His heartbeat slams against his ribs. Call for help.
But he doesn’t know what name to pull from the frenetic spiral of his brain. He can’t thinkthinkthinkthink—
run
get away
find a place he can’t get you
it’s not real you know it’s not real you’re being foolish and childish and if you continue on like this you’ll be strapped down since you’re such a danger to yourself stop screaming like that stop it stop it stop it stopstopstoppppp—
A light has been left on in a hallway, dim and flickering, and Evander rushes toward it like a moth. He hears nothing but his own rusted gasps as he hesitates under the tarnished sconce. Where is he? He has to hide. Maybe go left. Or maybe—
Somewhere beyond the flimsy ring of light, he hears the wet breathing of an old man with mulch in his lungs.
It turns into a snarl, a scream that shatters all the silence in the hallway.
Evander doesn’t run. He flies.
The headlong plummet away from the light sends him crashing into more walls as he staggers through parlors full of furniture cloaked in white sheets. Pain means nothing. Pain he can deal with. Especially when he realizes where he is.
He is so so so close—
“Laurie!” It rips from him in a frantic cry, terror shredding the edges of his hoarse voice. “Laurie—Laurie LAURIE—”
He is back in the garden.
The low scraaaaaape of the shovel dragged through soil.
Dirt hits his face.
He is screaming without words because back then he had no name to scream; there had only been a raging, vicious want for a boy he could not reach.
But he reaches him now.
Down the dim hallway, a door wrenches open and Laurie tumbles out in a spill of golden light. Evander springs for him. The collision is inevitable.

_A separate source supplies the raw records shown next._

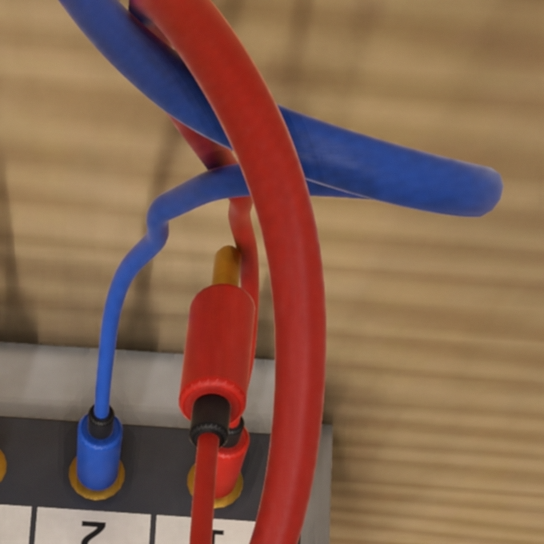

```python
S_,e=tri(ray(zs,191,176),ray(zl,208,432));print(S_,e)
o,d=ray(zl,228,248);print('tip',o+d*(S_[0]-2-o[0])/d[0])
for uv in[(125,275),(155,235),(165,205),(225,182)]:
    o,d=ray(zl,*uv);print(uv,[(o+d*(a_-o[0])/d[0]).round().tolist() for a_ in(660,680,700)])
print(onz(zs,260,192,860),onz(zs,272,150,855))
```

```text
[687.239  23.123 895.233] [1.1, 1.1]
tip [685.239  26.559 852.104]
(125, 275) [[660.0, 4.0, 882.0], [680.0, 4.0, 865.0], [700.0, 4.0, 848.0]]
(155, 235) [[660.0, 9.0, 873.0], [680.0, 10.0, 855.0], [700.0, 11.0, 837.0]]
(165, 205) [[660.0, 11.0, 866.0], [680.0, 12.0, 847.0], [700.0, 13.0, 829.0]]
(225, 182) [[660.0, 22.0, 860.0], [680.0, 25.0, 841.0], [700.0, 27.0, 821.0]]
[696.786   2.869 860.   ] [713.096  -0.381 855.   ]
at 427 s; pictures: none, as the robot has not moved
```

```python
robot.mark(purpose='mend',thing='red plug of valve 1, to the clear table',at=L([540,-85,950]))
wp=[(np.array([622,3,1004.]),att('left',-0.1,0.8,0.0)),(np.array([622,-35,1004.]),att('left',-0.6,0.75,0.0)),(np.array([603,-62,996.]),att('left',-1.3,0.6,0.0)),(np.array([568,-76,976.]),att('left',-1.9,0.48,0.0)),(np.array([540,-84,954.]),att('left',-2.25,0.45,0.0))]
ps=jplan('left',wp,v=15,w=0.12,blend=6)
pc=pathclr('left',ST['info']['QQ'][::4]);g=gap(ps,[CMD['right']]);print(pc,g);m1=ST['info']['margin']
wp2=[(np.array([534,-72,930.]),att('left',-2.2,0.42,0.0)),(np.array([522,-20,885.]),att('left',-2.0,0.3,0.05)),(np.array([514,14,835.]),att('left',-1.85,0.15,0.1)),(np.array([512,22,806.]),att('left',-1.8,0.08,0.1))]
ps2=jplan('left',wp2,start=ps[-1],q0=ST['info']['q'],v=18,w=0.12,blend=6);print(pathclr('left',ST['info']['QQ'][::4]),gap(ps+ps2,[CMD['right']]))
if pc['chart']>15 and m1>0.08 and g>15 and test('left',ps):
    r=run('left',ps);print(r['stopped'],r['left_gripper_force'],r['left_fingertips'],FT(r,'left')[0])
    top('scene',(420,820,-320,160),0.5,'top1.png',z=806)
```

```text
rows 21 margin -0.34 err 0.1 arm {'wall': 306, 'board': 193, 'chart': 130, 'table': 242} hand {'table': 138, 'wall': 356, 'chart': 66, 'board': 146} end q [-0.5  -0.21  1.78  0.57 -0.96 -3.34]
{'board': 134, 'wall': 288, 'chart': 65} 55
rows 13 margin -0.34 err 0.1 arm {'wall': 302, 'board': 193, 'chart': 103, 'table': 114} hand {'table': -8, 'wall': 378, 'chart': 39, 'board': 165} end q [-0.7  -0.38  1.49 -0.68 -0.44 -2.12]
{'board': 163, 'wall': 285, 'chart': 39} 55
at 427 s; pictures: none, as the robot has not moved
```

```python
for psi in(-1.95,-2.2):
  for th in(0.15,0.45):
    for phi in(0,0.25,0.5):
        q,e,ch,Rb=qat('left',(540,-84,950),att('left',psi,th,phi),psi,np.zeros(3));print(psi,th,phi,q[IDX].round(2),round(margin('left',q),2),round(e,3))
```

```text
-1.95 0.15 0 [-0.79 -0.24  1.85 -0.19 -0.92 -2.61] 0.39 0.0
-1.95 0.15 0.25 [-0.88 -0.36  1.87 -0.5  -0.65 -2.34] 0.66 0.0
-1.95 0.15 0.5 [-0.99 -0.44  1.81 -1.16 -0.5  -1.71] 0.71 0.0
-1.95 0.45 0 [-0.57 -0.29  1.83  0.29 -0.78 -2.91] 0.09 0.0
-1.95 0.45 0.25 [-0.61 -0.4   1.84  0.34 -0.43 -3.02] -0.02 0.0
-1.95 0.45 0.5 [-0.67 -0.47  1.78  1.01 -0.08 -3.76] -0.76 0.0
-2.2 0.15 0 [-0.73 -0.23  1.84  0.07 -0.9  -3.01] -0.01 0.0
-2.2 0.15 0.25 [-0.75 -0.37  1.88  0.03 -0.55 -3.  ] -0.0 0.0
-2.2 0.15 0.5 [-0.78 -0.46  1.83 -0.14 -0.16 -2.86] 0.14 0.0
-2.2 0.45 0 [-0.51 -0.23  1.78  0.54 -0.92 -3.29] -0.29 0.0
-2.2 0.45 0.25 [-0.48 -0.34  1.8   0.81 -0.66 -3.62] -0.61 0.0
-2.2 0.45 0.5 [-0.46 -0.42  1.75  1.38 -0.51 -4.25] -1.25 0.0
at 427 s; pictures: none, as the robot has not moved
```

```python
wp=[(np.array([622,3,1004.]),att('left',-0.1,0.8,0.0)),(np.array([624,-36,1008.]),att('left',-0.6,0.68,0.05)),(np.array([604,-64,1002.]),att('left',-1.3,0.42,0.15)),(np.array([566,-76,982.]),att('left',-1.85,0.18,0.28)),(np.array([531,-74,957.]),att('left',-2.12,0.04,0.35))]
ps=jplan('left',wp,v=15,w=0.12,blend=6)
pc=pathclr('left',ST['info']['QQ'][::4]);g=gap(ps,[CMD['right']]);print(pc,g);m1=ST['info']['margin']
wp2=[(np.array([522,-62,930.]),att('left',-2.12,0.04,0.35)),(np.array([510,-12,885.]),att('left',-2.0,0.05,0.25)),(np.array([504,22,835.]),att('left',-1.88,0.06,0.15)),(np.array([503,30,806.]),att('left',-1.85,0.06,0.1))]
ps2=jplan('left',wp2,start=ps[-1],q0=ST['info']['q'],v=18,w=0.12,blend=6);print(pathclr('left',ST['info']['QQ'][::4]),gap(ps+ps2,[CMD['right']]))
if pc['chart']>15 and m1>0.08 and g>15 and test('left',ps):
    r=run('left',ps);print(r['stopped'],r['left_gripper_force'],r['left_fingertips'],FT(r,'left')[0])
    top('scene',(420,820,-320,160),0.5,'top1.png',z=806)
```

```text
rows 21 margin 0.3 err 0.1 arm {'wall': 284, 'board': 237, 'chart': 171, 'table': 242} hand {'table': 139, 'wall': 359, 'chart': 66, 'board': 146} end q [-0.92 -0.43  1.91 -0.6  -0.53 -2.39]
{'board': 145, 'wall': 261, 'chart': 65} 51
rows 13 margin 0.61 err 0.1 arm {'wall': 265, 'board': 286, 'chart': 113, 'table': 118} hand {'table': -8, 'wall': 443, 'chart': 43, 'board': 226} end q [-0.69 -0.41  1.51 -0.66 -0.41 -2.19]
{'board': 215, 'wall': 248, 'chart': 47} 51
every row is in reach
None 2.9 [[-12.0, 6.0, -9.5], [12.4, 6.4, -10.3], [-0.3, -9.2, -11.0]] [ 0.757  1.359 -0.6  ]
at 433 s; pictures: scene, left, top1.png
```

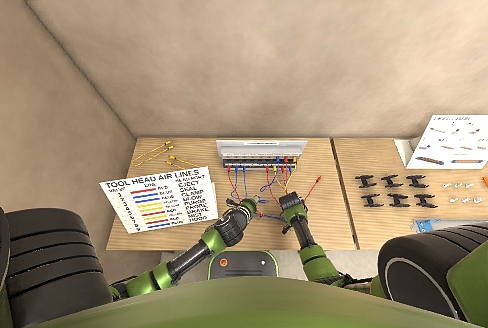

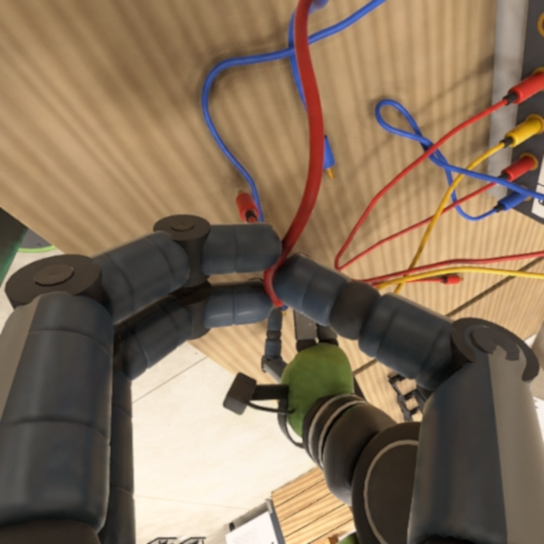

The obvious reaction would be to withdraw, to protect himself, but Laurie reaches out and catches Evander as they slam together. Laurie’s shoulder blades hit the wall with a meaty thwack. Evander collapses into the solid warmth of his body and hangs on to him like a thing half-drowned.
Words don’t make sense in the space between them, when Laurie’s heat is a molten promise against Evander’s bones.
They are wrong like this—they should be flint against sharpened teeth if they touch.
But instead, Laurie curves himself like a supplicant who would hollow out his own body if only it could be used to fit a lovely god inside.
He is real.
He is so very real.
“What the actual hell?” But there’s no heat to Laurie’s voice. He wears a thin white T-shirt and boxers, his hair mussed from sleep.
Evander is too dizzy to answer, his lungs clawing for air in heaving gasps. Sweaty hair covers his face and gets in his mouth.
“I’m going to die,” he gasps. “I’m d-d-d-dying. I’m—”
“No, you’re not.” It’s only a murmur, but then Laurie roughly twists Evander around so his back is to Laurie. He slides both arms around Evander’s chest with python swiftness and then he pulls their bodies together, hard.
The embrace is constricting, it’s crushing, it’s too tight—and yet not tight enough. Laurie’s right hand flattens against Evander’s heaving stomach and there is an almost tenderness in the way his fingers press down to slow the sickening lurches.
The sound escaping Evander is too high, too terrible, and he jams the heels of his hands over his eyes as he inwardly hisses at himself to pull it together.
This is beyond ridiculous. Calm down. Explain what you saw.
But berry juice is on his tongue, its wicked sweetness sweeping another wave of terror through his body.
All he can think of is Byron Lennox-Hall’s veins threaded a monstrous inky black as his lungs seized, his throat swollen with a foul, tangled growth.
“I’m p-p-p-poisoned.” Evander’s breathing quickens again, his voice gone hoarse. “I’ve been poisoned.”